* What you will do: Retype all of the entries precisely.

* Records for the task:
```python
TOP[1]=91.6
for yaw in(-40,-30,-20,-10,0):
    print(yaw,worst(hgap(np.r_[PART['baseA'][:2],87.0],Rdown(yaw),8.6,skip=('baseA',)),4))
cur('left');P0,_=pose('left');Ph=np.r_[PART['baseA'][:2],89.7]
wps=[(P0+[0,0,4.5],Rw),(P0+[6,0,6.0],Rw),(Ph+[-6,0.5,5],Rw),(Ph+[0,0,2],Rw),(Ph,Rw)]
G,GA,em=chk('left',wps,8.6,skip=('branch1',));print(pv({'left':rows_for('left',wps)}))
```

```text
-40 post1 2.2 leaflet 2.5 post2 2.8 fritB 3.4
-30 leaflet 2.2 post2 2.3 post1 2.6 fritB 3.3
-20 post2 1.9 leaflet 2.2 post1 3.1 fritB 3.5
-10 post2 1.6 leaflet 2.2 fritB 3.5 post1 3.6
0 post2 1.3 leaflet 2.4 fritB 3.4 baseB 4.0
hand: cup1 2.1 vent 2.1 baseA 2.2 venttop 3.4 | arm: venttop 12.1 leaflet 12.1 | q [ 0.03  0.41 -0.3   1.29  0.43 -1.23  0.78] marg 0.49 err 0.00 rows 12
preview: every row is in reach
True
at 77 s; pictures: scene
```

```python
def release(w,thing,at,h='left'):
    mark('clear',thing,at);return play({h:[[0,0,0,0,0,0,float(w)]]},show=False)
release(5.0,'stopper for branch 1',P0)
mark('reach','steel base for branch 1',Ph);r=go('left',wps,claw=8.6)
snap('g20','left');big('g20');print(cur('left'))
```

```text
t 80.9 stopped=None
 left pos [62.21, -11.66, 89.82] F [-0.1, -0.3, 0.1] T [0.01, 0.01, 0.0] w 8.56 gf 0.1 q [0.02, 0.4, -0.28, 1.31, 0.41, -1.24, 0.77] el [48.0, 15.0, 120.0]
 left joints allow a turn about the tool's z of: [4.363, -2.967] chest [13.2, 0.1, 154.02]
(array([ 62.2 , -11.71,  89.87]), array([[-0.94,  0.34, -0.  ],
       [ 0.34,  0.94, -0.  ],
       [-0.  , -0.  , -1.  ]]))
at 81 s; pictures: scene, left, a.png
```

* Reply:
```python
TOP[1]=91.6
for yaw in(-40,-30,-20,-10,0):
    print(yaw,worst(hgap(np.r_[PART['baseA'][:2],87.0],Rdown(yaw),8.6,skip=('baseA',)),4))
cur('left');P0,_=pose('left');Ph=np.r_[PART['baseA'][:2],89.7]
wps=[(P0+[0,0,4.5],Rw),(P0+[6,0,6.0],Rw),(Ph+[-6,0.5,5],Rw),(Ph+[0,0,2],Rw),(Ph,Rw)]
G,GA,em=chk('left',wps,8.6,skip=('branch1',));print(pv({'left':rows_for('left',wps)}))
```

```text
-40 post1 2.2 leaflet 2.5 post2 2.8 fritB 3.4
-30 leaflet 2.2 post2 2.3 post1 2.6 fritB 3.3
-20 post2 1.9 leaflet 2.2 post1 3.1 fritB 3.5
-10 post2 1.6 leaflet 2.2 fritB 3.5 post1 3.6
0 post2 1.3 leaflet 2.4 fritB 3.4 baseB 4.0
hand: cup1 2.1 vent 2.1 baseA 2.2 venttop 3.4 | arm: venttop 12.1 leaflet 12.1 | q [ 0.03  0.41 -0.3   1.29  0.43 -1.23  0.78] marg 0.49 err 0.00 rows 12
preview: every row is in reach
True
at 77 s; pictures: scene
```

```python
def release(w,thing,at,h='left'):
    mark('clear',thing,at);return play({h:[[0,0,0,0,0,0,float(w)]]},show=False)
release(5.0,'stopper for branch 1',P0)
mark('reach','steel base for branch 1',Ph);r=go('left',wps,claw=8.6)
snap('g20','left');big('g20');print(cur('left'))
```

```text
t 80.9 stopped=None
 left pos [62.21, -11.66, 89.82] F [-0.1, -0.3, 0.1] T [0.01, 0.01, 0.0] w 8.56 gf 0.1 q [0.02, 0.4, -0.28, 1.31, 0.41, -1.24, 0.77] el [48.0, 15.0, 120.0]
 left joints allow a turn about the tool's z of: [4.363, -2.967] chest [13.2, 0.1, 154.02]
(array([ 62.2 , -11.71,  89.87]), array([[-0.94,  0.34, -0.  ],
       [ 0.34,  0.94, -0.  ],
       [-0.  , -0.  , -1.  ]]))
at 81 s; pictures: scene, left, a.png
```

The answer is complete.